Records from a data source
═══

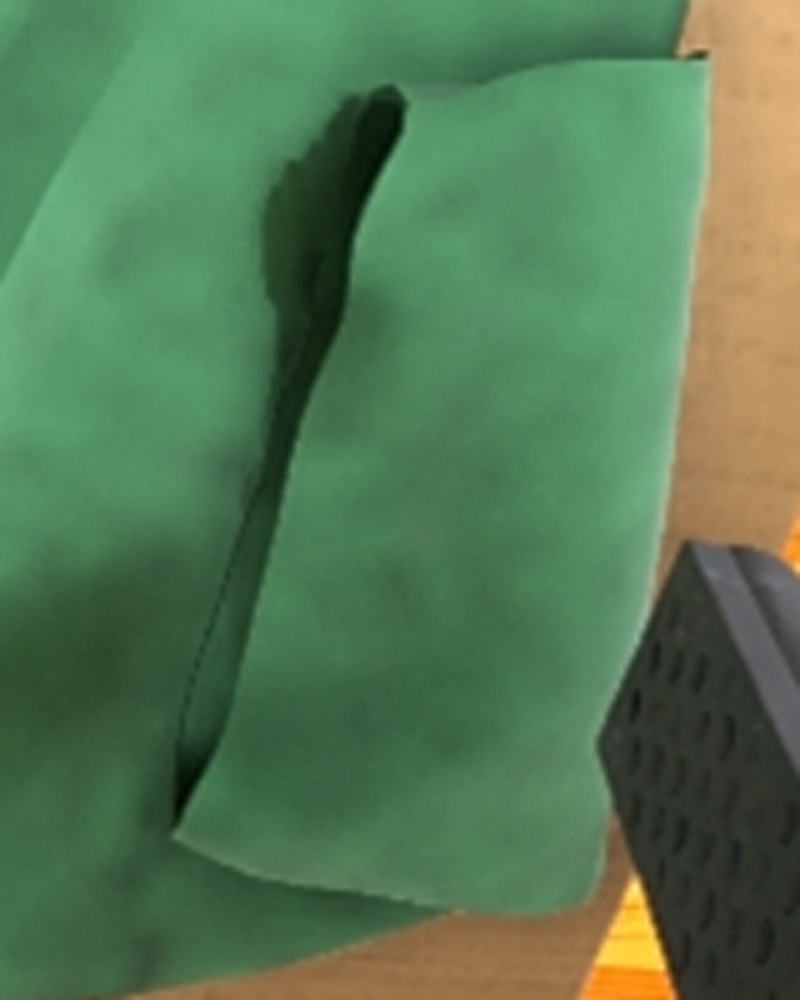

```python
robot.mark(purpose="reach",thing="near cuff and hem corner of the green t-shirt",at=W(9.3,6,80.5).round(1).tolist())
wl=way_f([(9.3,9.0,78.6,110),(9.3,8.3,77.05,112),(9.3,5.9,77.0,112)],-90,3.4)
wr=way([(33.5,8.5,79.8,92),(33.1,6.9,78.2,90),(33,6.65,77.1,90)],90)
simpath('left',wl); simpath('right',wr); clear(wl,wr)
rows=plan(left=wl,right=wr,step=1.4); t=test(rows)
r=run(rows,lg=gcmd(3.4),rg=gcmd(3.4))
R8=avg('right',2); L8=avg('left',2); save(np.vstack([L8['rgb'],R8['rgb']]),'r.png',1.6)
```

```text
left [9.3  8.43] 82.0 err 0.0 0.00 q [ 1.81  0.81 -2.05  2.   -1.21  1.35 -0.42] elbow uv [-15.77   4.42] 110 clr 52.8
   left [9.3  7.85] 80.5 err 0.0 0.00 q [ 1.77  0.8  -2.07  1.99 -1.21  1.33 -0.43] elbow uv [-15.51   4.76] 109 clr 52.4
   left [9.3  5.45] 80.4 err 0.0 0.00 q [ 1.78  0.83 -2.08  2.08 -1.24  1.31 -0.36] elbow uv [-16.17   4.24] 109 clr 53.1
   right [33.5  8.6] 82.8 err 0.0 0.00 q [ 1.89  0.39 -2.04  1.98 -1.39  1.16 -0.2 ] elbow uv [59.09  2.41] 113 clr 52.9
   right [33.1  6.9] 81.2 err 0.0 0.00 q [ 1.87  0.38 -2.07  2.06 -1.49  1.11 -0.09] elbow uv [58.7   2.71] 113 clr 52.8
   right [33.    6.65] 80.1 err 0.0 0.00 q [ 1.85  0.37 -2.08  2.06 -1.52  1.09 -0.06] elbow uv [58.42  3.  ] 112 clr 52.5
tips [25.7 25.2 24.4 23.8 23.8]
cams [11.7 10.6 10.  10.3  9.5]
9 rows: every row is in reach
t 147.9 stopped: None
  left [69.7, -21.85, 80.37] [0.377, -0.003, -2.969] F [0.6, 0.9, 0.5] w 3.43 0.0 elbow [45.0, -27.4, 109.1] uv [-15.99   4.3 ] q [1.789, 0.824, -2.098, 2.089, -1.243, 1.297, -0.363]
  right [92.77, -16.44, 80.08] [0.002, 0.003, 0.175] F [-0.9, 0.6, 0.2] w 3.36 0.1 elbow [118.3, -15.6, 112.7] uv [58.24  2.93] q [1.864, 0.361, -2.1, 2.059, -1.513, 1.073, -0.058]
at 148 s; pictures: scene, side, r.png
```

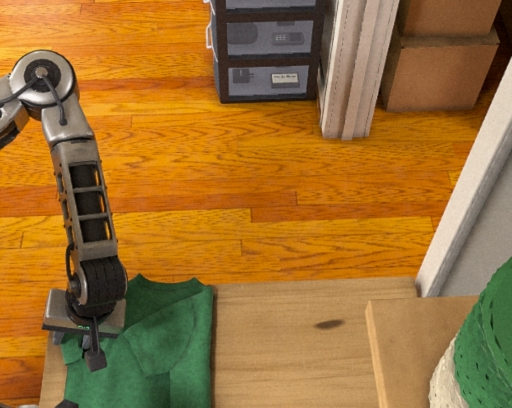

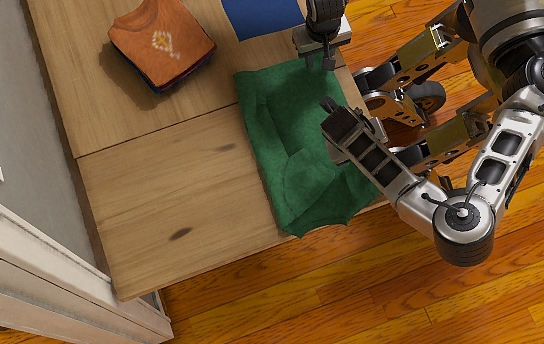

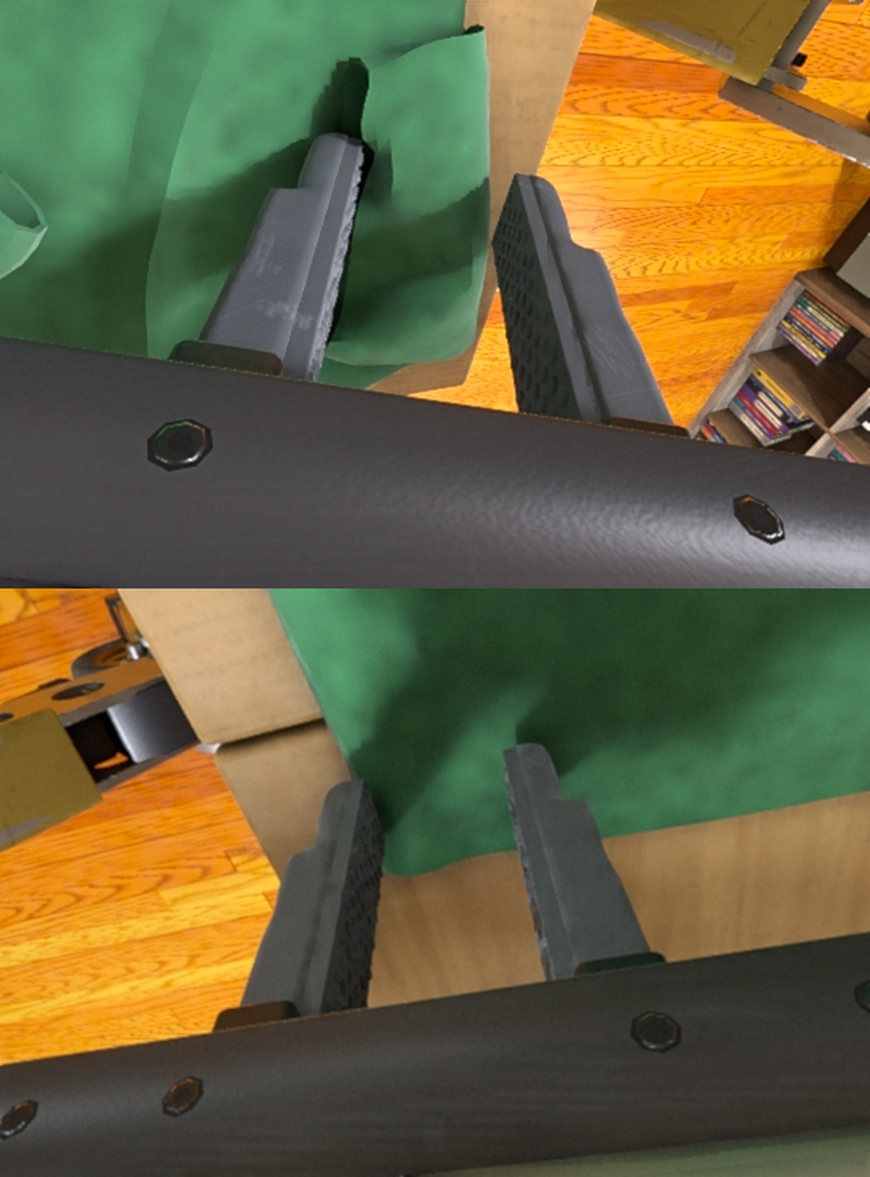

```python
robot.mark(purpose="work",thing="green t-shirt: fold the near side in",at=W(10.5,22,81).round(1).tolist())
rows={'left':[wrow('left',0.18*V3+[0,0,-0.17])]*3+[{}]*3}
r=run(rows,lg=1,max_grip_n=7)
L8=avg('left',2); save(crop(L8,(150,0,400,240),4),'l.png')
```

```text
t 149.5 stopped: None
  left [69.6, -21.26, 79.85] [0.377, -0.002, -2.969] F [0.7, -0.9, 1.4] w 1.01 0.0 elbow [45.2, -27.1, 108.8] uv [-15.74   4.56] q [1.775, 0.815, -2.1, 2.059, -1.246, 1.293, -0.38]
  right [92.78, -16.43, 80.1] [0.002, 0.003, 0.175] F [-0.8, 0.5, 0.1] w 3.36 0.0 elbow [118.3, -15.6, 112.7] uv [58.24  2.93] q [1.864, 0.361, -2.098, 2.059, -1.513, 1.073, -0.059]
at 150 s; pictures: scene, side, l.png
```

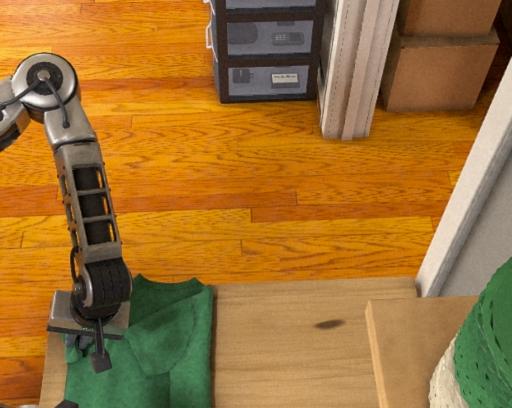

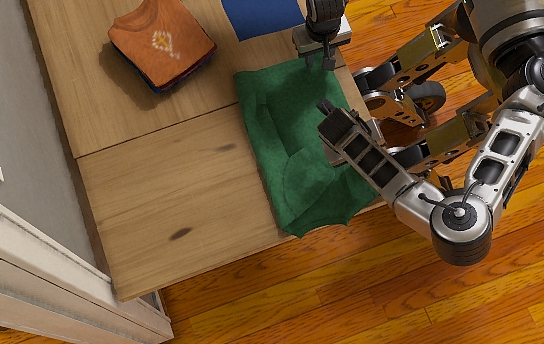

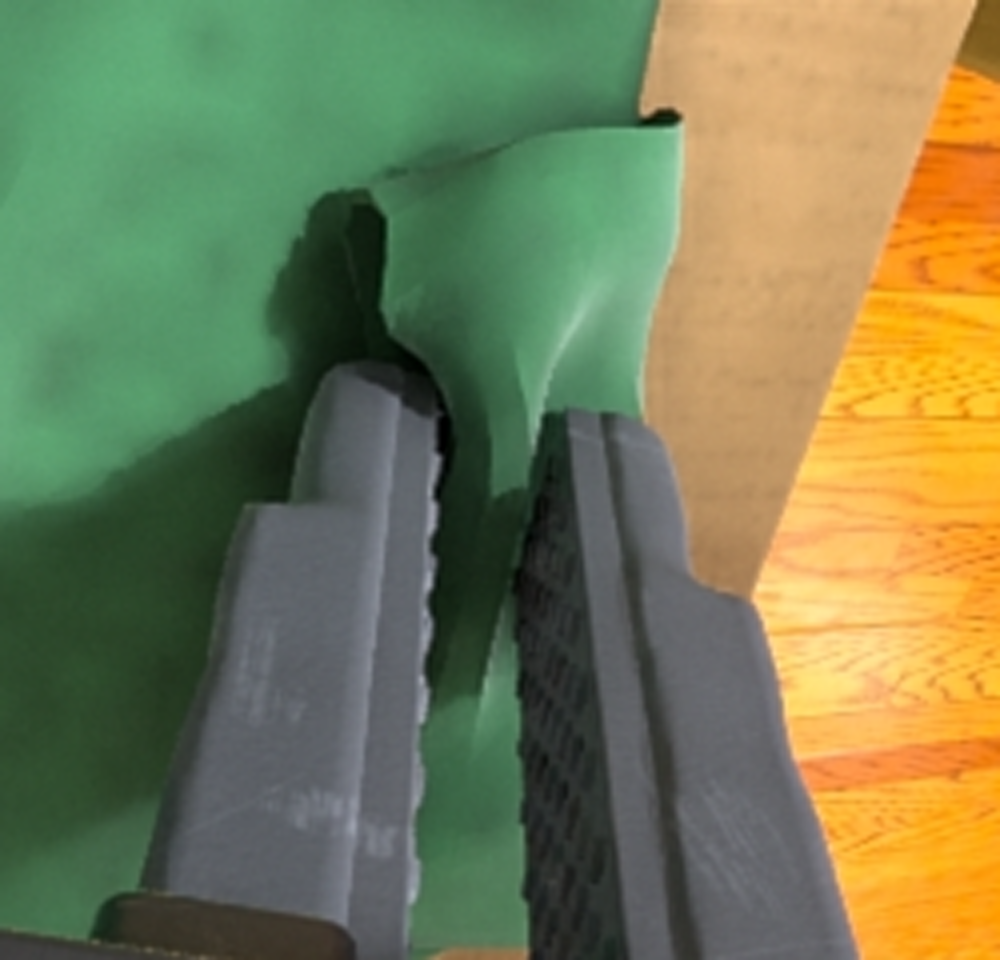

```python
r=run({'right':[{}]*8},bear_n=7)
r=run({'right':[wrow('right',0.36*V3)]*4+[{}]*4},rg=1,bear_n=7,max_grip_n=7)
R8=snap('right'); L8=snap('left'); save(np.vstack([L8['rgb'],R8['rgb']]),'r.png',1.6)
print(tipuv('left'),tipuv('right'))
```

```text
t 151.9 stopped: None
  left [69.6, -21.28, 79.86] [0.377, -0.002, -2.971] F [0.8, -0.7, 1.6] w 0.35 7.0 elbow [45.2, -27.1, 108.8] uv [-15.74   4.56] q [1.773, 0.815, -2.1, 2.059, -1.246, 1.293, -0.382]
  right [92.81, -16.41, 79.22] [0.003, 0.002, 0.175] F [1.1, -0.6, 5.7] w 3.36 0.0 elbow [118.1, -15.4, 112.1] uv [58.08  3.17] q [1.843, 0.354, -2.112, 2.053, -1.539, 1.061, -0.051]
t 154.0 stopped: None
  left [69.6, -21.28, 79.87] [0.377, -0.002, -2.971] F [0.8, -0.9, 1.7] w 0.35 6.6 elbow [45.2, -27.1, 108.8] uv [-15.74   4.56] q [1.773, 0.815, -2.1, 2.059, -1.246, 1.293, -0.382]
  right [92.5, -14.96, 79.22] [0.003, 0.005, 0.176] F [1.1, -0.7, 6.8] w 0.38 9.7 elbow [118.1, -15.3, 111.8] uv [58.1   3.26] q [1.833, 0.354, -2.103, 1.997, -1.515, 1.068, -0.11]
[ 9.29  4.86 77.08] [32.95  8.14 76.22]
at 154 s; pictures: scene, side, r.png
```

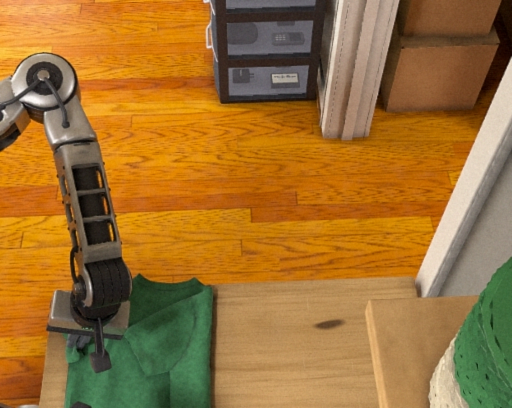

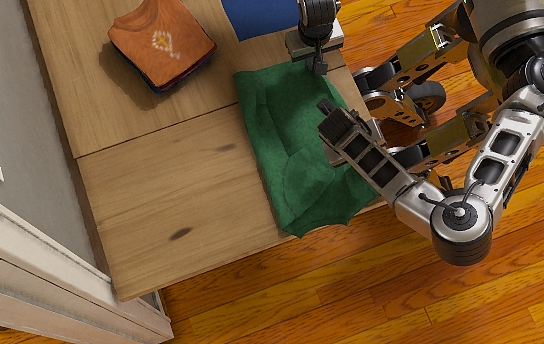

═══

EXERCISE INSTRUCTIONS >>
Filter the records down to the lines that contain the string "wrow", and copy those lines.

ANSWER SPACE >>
rows={'left':[wrow('left',0.18*V3+[0,0,-0.17])]*3+[{}]*3}
r=run({'right':[wrow('right',0.36*V3)]*4+[{}]*4},rg=1,bear_n=7,max_grip_n=7)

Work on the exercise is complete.